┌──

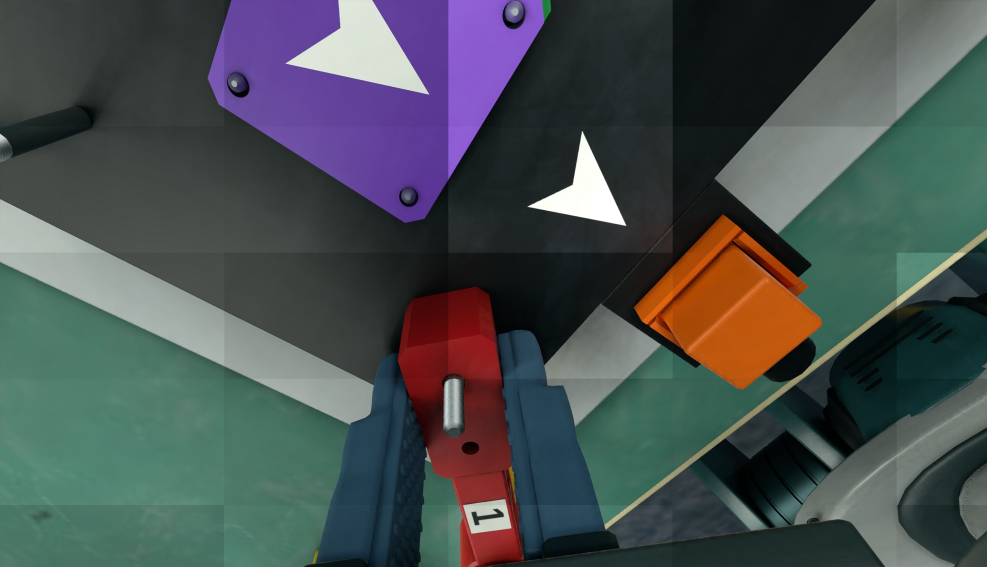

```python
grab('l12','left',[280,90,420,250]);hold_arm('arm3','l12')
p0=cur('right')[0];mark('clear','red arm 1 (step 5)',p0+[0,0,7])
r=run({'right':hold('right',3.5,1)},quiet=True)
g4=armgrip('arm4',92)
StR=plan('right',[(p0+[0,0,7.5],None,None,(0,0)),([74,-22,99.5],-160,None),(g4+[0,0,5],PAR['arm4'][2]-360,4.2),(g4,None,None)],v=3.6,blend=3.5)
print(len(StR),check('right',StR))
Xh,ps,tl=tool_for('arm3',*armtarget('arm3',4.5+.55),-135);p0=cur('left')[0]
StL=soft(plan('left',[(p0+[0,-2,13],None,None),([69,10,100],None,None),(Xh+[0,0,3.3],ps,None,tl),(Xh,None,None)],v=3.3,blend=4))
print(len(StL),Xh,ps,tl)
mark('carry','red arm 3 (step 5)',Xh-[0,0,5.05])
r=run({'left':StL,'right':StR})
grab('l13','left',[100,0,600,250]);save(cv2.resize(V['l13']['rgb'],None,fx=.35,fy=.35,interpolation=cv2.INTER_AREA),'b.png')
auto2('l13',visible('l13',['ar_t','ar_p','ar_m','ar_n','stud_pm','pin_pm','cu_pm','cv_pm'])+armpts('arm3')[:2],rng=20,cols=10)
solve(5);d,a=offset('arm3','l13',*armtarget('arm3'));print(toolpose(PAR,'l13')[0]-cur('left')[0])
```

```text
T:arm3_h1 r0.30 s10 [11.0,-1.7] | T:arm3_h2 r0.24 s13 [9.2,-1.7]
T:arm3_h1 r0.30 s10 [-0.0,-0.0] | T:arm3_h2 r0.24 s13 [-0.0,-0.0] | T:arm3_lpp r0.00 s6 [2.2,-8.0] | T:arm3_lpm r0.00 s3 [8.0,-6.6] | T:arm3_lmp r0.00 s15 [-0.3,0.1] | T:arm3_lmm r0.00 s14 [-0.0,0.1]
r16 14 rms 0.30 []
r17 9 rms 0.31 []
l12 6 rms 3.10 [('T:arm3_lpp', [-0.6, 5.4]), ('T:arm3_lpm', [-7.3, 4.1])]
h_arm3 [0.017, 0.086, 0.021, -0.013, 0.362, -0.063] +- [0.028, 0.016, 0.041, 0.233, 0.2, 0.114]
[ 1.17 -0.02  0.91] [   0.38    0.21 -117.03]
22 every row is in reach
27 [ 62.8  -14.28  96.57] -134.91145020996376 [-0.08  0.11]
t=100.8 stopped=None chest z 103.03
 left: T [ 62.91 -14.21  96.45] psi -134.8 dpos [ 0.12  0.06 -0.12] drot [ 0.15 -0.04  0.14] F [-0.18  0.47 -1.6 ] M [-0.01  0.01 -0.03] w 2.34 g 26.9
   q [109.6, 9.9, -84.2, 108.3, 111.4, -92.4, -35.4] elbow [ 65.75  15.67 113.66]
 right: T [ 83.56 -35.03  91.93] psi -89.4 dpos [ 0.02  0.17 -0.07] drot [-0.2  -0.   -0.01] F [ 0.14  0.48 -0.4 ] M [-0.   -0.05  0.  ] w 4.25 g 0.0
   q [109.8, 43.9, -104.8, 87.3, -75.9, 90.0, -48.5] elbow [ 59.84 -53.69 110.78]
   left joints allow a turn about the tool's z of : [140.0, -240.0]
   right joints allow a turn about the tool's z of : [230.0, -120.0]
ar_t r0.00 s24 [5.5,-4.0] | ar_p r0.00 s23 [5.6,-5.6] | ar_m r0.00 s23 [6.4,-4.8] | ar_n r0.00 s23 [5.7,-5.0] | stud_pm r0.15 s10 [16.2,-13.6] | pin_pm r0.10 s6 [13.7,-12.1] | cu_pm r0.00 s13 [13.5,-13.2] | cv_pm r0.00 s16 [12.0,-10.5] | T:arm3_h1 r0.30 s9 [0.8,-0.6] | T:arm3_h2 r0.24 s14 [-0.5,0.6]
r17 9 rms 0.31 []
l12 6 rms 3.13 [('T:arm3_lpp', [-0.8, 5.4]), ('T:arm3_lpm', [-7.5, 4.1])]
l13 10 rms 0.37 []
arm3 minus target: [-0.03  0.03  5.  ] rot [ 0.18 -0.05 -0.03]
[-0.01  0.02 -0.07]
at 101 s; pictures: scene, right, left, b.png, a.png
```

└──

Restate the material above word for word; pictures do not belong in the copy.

```python
grab('l12','left',[280,90,420,250]);hold_arm('arm3','l12')
p0=cur('right')[0];mark('clear','red arm 1 (step 5)',p0+[0,0,7])
r=run({'right':hold('right',3.5,1)},quiet=True)
g4=armgrip('arm4',92)
StR=plan('right',[(p0+[0,0,7.5],None,None,(0,0)),([74,-22,99.5],-160,None),(g4+[0,0,5],PAR['arm4'][2]-360,4.2),(g4,None,None)],v=3.6,blend=3.5)
print(len(StR),check('right',StR))
Xh,ps,tl=tool_for('arm3',*armtarget('arm3',4.5+.55),-135);p0=cur('left')[0]
StL=soft(plan('left',[(p0+[0,-2,13],None,None),([69,10,100],None,None),(Xh+[0,0,3.3],ps,None,tl),(Xh,None,None)],v=3.3,blend=4))
print(len(StL),Xh,ps,tl)
mark('carry','red arm 3 (step 5)',Xh-[0,0,5.05])
r=run({'left':StL,'right':StR})
grab('l13','left',[100,0,600,250]);save(cv2.resize(V['l13']['rgb'],None,fx=.35,fy=.35,interpolation=cv2.INTER_AREA),'b.png')
auto2('l13',visible('l13',['ar_t','ar_p','ar_m','ar_n','stud_pm','pin_pm','cu_pm','cv_pm'])+armpts('arm3')[:2],rng=20,cols=10)
solve(5);d,a=offset('arm3','l13',*armtarget('arm3'));print(toolpose(PAR,'l13')[0]-cur('left')[0])
```

```text
T:arm3_h1 r0.30 s10 [11.0,-1.7] | T:arm3_h2 r0.24 s13 [9.2,-1.7]
T:arm3_h1 r0.30 s10 [-0.0,-0.0] | T:arm3_h2 r0.24 s13 [-0.0,-0.0] | T:arm3_lpp r0.00 s6 [2.2,-8.0] | T:arm3_lpm r0.00 s3 [8.0,-6.6] | T:arm3_lmp r0.00 s15 [-0.3,0.1] | T:arm3_lmm r0.00 s14 [-0.0,0.1]
r16 14 rms 0.30 []
r17 9 rms 0.31 []
l12 6 rms 3.10 [('T:arm3_lpp', [-0.6, 5.4]), ('T:arm3_lpm', [-7.3, 4.1])]
h_arm3 [0.017, 0.086, 0.021, -0.013, 0.362, -0.063] +- [0.028, 0.016, 0.041, 0.233, 0.2, 0.114]
[ 1.17 -0.02  0.91] [   0.38    0.21 -117.03]
22 every row is in reach
27 [ 62.8  -14.28  96.57] -134.91145020996376 [-0.08  0.11]
t=100.8 stopped=None chest z 103.03
 left: T [ 62.91 -14.21  96.45] psi -134.8 dpos [ 0.12  0.06 -0.12] drot [ 0.15 -0.04  0.14] F [-0.18  0.47 -1.6 ] M [-0.01  0.01 -0.03] w 2.34 g 26.9
   q [109.6, 9.9, -84.2, 108.3, 111.4, -92.4, -35.4] elbow [ 65.75  15.67 113.66]
 right: T [ 83.56 -35.03  91.93] psi -89.4 dpos [ 0.02  0.17 -0.07] drot [-0.2  -0.   -0.01] F [ 0.14  0.48 -0.4 ] M [-0.   -0.05  0.  ] w 4.25 g 0.0
   q [109.8, 43.9, -104.8, 87.3, -75.9, 90.0, -48.5] elbow [ 59.84 -53.69 110.78]
   left joints allow a turn about the tool's z of : [140.0, -240.0]
   right joints allow a turn about the tool's z of : [230.0, -120.0]
ar_t r0.00 s24 [5.5,-4.0] | ar_p r0.00 s23 [5.6,-5.6] | ar_m r0.00 s23 [6.4,-4.8] | ar_n r0.00 s23 [5.7,-5.0] | stud_pm r0.15 s10 [16.2,-13.6] | pin_pm r0.10 s6 [13.7,-12.1] | cu_pm r0.00 s13 [13.5,-13.2] | cv_pm r0.00 s16 [12.0,-10.5] | T:arm3_h1 r0.30 s9 [0.8,-0.6] | T:arm3_h2 r0.24 s14 [-0.5,0.6]
r17 9 rms 0.31 []
l12 6 rms 3.13 [('T:arm3_lpp', [-0.8, 5.4]), ('T:arm3_lpm', [-7.5, 4.1])]
l13 10 rms 0.37 []
arm3 minus target: [-0.03  0.03  5.  ] rot [ 0.18 -0.05 -0.03]
[-0.01  0.02 -0.07]
at 101 s; pictures: scene, right, left, b.png, a.png
```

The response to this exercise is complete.